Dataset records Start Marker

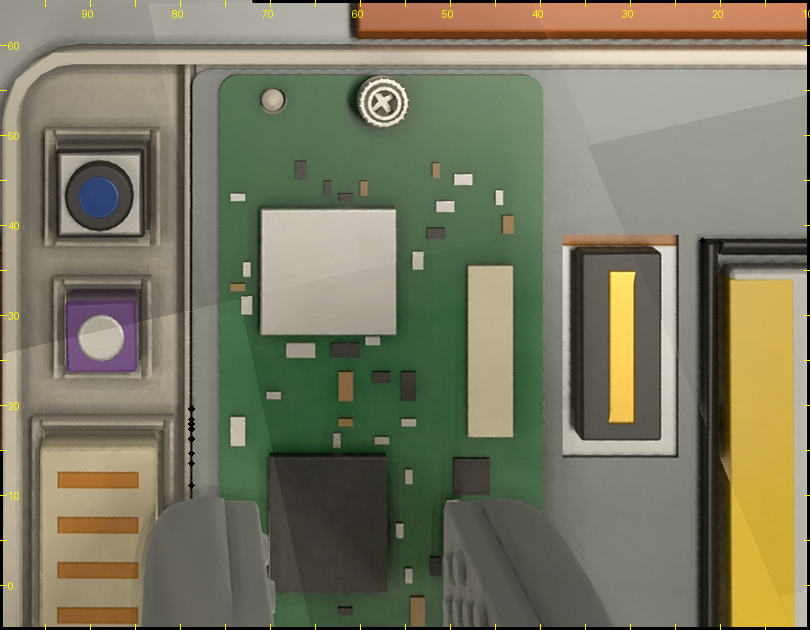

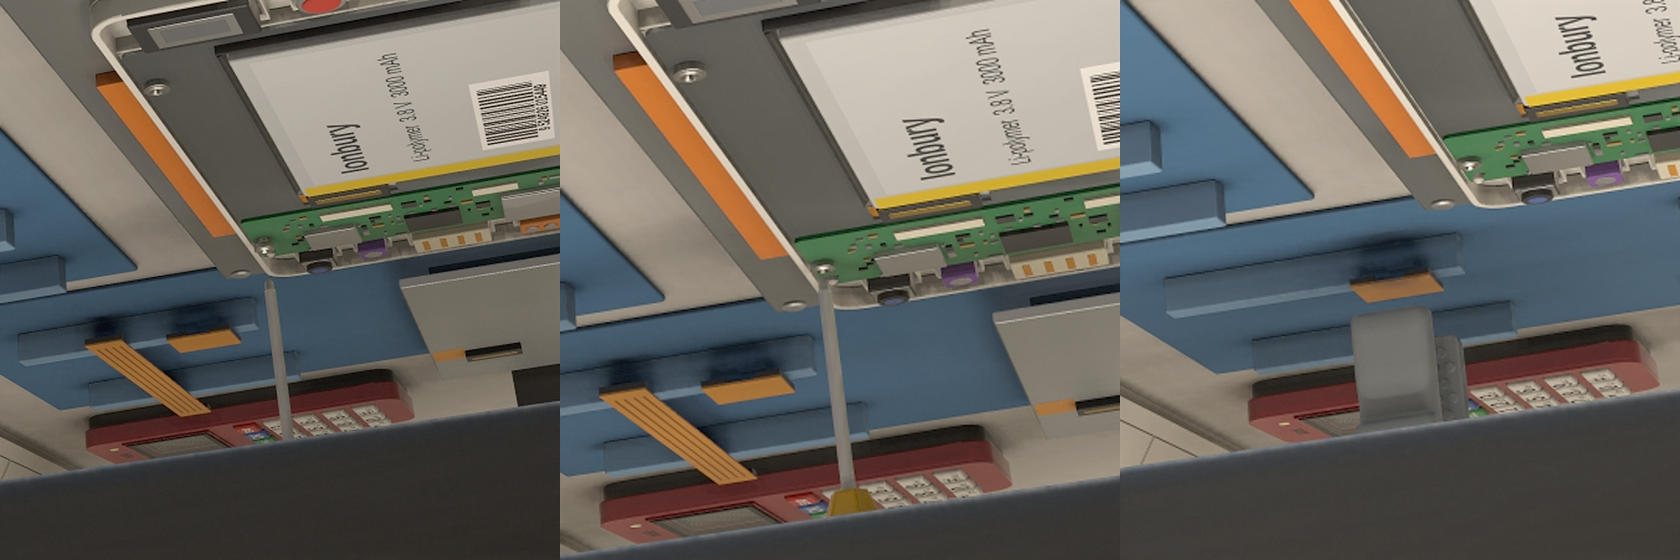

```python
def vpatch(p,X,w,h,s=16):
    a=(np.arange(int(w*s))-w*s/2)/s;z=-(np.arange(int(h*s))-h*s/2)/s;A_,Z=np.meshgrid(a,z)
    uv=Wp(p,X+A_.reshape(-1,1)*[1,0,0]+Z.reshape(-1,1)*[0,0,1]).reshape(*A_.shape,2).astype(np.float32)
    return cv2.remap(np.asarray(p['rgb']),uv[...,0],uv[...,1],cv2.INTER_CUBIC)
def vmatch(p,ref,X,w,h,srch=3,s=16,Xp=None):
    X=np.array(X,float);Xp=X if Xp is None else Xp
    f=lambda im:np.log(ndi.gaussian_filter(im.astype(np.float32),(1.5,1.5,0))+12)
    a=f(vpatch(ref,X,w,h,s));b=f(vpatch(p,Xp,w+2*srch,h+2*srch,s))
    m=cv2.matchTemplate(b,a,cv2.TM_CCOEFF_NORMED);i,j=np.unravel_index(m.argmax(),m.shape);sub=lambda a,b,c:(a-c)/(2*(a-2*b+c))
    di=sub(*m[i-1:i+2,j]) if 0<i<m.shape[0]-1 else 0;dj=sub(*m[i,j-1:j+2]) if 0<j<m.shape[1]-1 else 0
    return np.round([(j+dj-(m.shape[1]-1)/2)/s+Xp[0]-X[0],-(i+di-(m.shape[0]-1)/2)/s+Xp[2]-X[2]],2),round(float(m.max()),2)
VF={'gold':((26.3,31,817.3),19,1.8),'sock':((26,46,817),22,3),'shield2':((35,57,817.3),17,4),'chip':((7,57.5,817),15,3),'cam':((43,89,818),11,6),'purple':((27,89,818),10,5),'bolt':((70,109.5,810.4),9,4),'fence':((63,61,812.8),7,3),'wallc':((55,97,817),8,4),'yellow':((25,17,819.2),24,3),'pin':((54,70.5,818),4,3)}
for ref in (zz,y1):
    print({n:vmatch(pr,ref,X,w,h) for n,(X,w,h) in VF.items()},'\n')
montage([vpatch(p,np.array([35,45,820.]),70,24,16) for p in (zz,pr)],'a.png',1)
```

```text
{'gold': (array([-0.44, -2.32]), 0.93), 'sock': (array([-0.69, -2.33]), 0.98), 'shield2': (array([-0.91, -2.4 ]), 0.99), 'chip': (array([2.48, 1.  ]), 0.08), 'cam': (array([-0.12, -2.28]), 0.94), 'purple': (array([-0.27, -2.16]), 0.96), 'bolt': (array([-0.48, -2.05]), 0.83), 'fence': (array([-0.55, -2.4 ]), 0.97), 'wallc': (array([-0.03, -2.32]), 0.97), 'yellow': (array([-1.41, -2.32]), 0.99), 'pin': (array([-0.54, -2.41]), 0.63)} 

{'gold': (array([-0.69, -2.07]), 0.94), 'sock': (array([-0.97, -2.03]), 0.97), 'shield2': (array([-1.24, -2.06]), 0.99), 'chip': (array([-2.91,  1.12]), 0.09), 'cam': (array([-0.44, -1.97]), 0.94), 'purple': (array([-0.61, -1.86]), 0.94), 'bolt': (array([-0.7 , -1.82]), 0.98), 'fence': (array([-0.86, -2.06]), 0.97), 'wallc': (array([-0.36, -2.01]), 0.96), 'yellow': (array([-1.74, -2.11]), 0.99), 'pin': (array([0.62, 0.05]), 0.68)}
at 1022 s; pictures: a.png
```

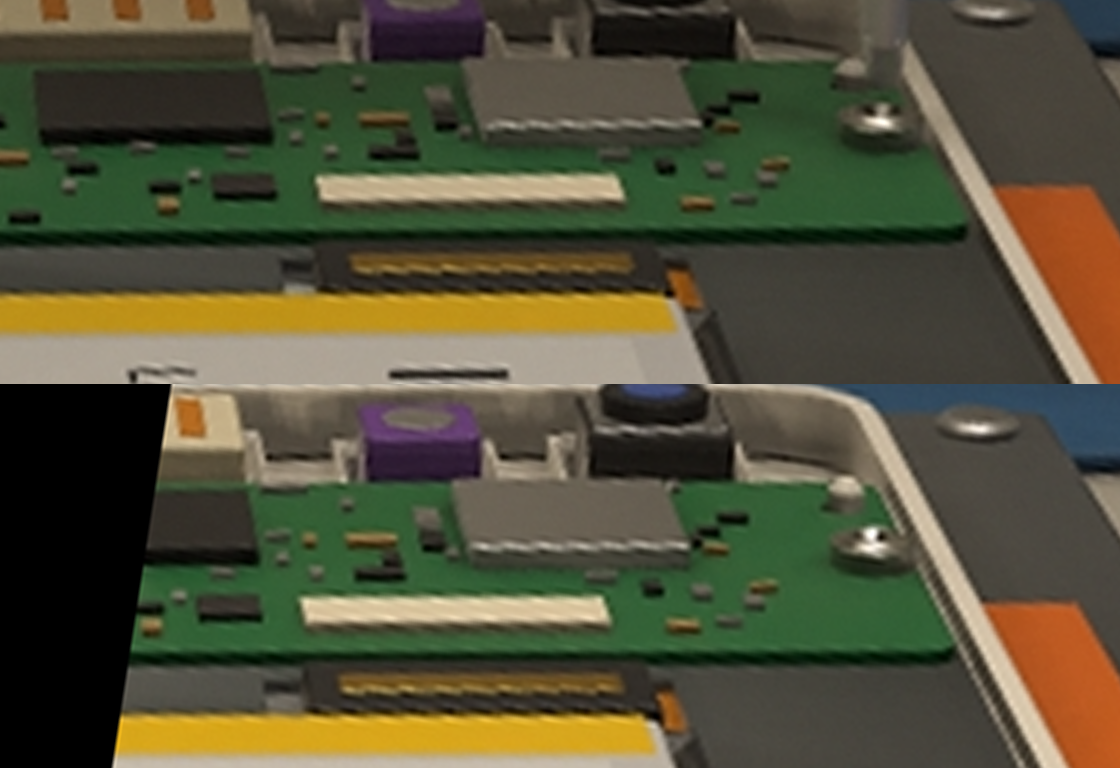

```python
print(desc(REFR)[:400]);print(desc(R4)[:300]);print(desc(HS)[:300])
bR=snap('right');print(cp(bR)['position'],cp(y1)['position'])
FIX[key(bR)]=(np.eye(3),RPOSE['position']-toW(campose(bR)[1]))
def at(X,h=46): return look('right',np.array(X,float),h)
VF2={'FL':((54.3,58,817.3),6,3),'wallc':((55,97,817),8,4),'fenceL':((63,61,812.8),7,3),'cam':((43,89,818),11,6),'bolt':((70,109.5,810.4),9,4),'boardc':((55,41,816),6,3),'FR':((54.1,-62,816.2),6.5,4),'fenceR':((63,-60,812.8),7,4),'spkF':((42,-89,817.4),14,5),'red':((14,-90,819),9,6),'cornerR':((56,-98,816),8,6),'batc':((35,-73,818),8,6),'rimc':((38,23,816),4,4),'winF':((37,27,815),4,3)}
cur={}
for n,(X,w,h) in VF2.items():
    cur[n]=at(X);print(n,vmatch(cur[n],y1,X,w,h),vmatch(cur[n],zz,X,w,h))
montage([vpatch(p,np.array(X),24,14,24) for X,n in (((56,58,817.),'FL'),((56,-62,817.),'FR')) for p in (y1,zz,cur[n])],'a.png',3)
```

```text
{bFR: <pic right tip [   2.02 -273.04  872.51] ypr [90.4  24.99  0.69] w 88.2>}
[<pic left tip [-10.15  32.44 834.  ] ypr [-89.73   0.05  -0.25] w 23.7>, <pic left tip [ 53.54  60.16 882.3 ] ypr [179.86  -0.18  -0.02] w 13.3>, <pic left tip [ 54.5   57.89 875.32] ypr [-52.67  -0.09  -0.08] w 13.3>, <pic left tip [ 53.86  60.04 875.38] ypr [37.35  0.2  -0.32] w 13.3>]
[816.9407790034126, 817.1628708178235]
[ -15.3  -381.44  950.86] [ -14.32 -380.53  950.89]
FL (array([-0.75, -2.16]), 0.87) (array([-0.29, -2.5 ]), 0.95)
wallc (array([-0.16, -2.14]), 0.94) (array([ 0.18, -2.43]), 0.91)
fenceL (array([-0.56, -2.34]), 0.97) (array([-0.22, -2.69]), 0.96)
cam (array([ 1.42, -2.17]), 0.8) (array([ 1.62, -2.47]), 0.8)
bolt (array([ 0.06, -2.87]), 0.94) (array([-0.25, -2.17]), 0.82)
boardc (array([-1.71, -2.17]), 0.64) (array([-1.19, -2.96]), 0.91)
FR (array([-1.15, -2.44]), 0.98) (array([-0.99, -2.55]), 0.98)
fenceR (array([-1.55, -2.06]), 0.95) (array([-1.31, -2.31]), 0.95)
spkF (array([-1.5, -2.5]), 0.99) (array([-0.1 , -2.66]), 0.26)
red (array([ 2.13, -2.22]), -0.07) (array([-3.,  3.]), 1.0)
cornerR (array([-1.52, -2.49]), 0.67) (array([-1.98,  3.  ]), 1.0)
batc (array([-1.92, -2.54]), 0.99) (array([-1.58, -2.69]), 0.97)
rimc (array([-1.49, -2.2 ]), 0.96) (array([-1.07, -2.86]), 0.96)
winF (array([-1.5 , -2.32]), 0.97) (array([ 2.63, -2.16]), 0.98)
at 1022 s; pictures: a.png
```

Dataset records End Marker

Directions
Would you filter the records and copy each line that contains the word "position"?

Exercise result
bR=snap('right');print(cp(bR)['position'],cp(y1)['position'])
FIX[key(bR)]=(np.eye(3),RPOSE['position']-toW(campose(bR)[1]))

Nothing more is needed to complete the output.